3. PRESSURE IN FLUID

1.3 Pressure in a fluid

Pressure in fluids (liquids and Gases) increases with depth. This is because liquids with greater density have greater weight acting downwards. The pressure of the liquids also increases with their density. For example, Divers, Airplanes, and Mountain climbers experience varied pressures as they move below or above the Earth's surface.

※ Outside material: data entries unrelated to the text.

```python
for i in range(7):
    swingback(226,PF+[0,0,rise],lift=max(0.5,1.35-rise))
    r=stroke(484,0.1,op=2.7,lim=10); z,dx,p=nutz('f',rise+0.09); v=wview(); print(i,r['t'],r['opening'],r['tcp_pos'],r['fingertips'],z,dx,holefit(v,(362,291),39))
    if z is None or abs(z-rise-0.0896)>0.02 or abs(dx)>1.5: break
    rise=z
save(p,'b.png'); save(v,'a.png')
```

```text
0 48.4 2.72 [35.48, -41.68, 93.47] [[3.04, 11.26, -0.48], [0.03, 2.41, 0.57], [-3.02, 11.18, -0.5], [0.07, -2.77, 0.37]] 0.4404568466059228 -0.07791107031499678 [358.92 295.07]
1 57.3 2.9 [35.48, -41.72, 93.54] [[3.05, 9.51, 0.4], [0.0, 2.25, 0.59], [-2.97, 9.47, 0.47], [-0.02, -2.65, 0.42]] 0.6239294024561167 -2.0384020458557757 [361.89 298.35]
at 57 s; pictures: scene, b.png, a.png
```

As the surface increases in height above the ground level, the number of air molecules above the surface decreases. The pressure of the atmosphere is caused by the air molecules colliding with the surface of the Earth. Hence, the atmosphere gets less dense as we increase in altitude (move away from the surface of the Earth). At the Earth's surface, there are a greater number of molecules in a given volume, i.e., the Atmosphere is denser.

Atmosphere refers to the thin layer of air around the Earth's surface.

1.3.1 The pressure in a fluid depends on three factors:

The depth h below the surface

The density ρ of the fluid

The acceleration due to gravity, g

p = ρgh

In addition, since fluid is a liquid or gas its pressure applies in all directions. Fluids can be enclosed in a container or due to gravity.

1.3.2 Gravity: The weight of a fluid can exert pressure on anything underneath or below it and the relative movement of liquids or gas can supply pressure at the surface of the object. e.g water in a container, lake water, etc.

1.3.3. Air and Water Pressure Apply in all Directions

Now what is different about pressure caused by air or water is that the pressure pushing downward in a specific direction is equal to the pressure pushing upward and also at the other sides. For instance, pressure is equal in liquids at some point because when you submerge a square container or any solid shape in a liquid, the pressure is applied to all the sides (length, height, and width). Other relative examples are:

a. Swimming underwater: when you swim underwater, the pressure of the water gets on your body, the deeper you move down the greater the pressure.

b. Wind: the movement of fluids such as wind can apply pressure to an object in a way proportional to the surface area perpendicular to the direction of motion.

1.3.4  Examples

1. Calculate the pressure of water on the bottom of a swimming pool if the depth of water in the pool varies between 0.8m and 2.4m. (Density of water = 1000kgm⁻³.) If atmospheric pressure is

1.01 × 10⁵Pa, calculate the maximum total pressure at the bottom of the swimming pool.

2.  Estimate the height of the atmosphere if atmospheric density at the Earth’s surface is 1.29kgm⁻³. (Atmospheric pressure = 101kPa.)

3.   A reservoir is filled with a liquid of density 2000kgm³. Calculate the depth at which the pressure in the liquid will be equal to 9100Nm² (g=10m/s²).

4.   A 5m x 4m x 3m vessel of negligible weight is filled with a liquid of density 2500kgm^-3. If the vessel is placed on a flat surface, what is the maximum pressure it can exert?